Roqbot, a company that was funded with $1.2 million in seed financing this summer, led by Google Ventures, announced Tuesday morning that it's released its mobile app for businesses. The new app allows small businesses, like a local bar or coffee shop, to play music from their mobile phones.
OK. You're probably asking: "Why can't they play music from their mobile phones today?"
They can. But businesses are required to pay performance rights organizations, or PRO's, (ASCAP, BMI & SESAC), to play music publicly. Businesses can pay directly to the PROs, but often they use a business music service, which includes the PRO licenses in a monthly fee, said Garrett Dodge, founder and CEO, in an interview.
These music services, such as Muzak, XM for Business and Music Choice, traditionally deliver the music by CDs or satellite. But clearly, these services don't provide much customization (enabling a business to create playlists), especially if they're shipping CDs.
You might be asking why then won't a small business just turn on Pandora or Spotify. They can. But those services don't have business licenses to allow other businesses to play music in public, said Dodge. Those services are strictly focused on the consumer.
So if your local coffee shop owner decides to play Pandora from his iPhone for his 10 seated customers sipping lattes and reading newspapers, he would actually be breaking the law, unless he was also paying a PRO about $300 a year to play that music publicly.

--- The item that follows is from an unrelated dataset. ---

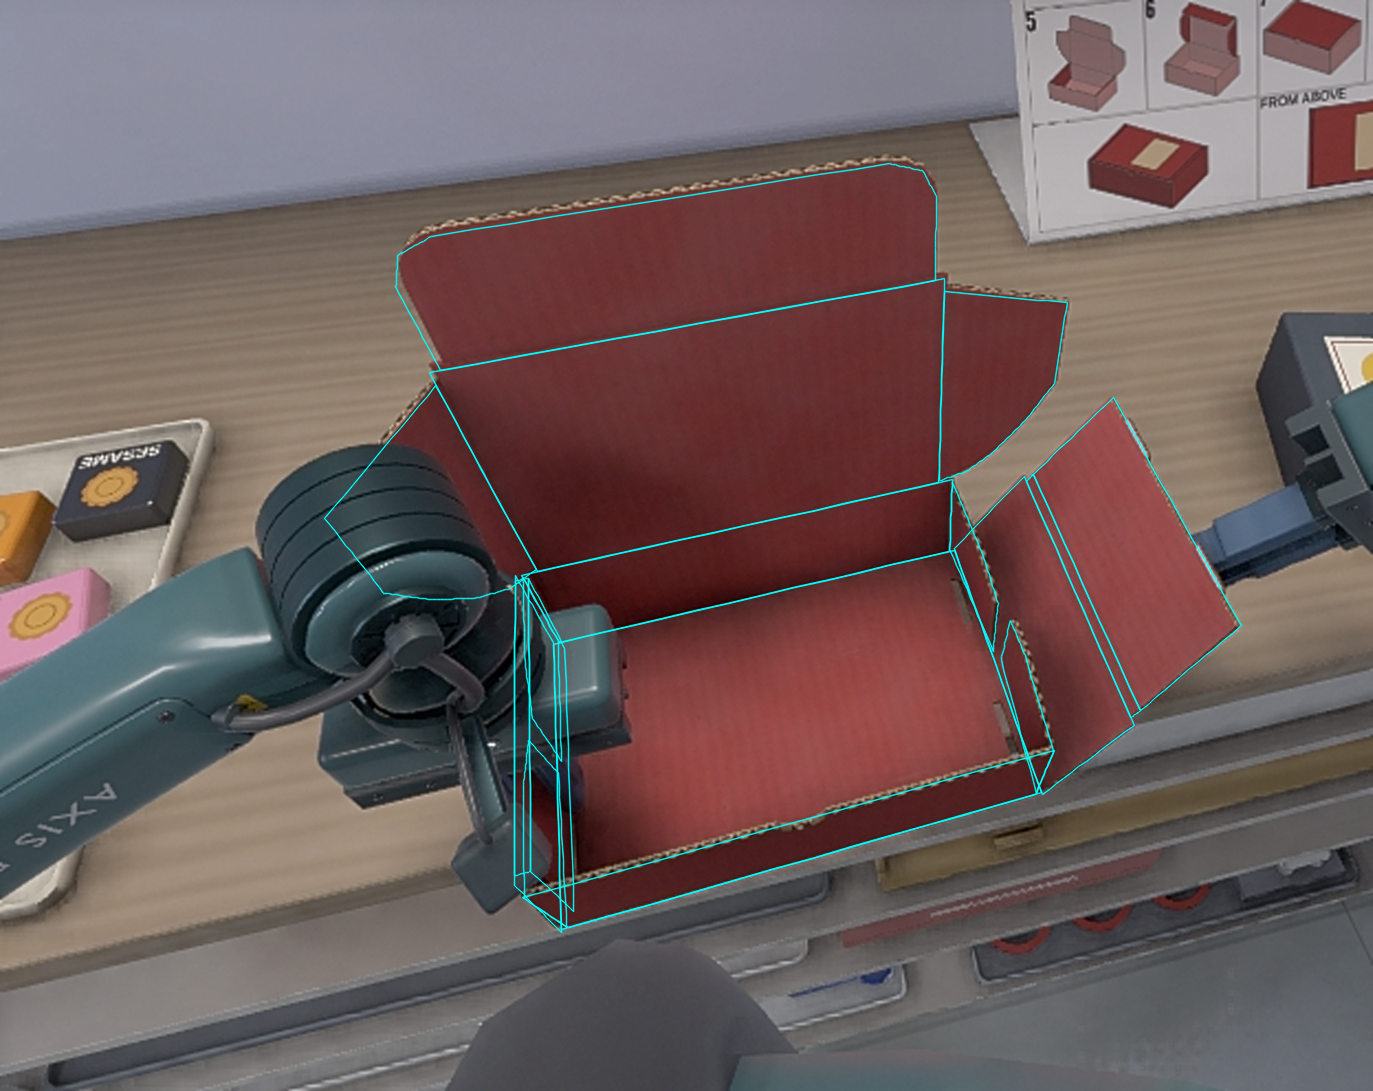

Now with Roqbot, which was founded in 2010, Mr. local coffee shop proprietor can download the app, and for $24.95 or $39.95, he has a license to play seven million songs. He can also create playlists, or select from pre-made playlists, and allow people to vote on the songs, making the music a social experience.
The new mobile offering is part of Roqbot's way to get into small businesses.
"The mobile app is a great way for any sized business to sign up for a trial," said Dodge. "I like to compare it to Square (the gadget that turns your phone into a point of sale device). In the old days, people used these bulky systems for point of purchase sales. This is what we’re doing from the business music side.”
Today, Roqbot has targeted bars and restaurants, like Burger King. Roqbot customers either use Roqbot's hardware for a dedicated music system, or software they can upload to their computers. Dodge wouldn't disclose how many customers the company has today.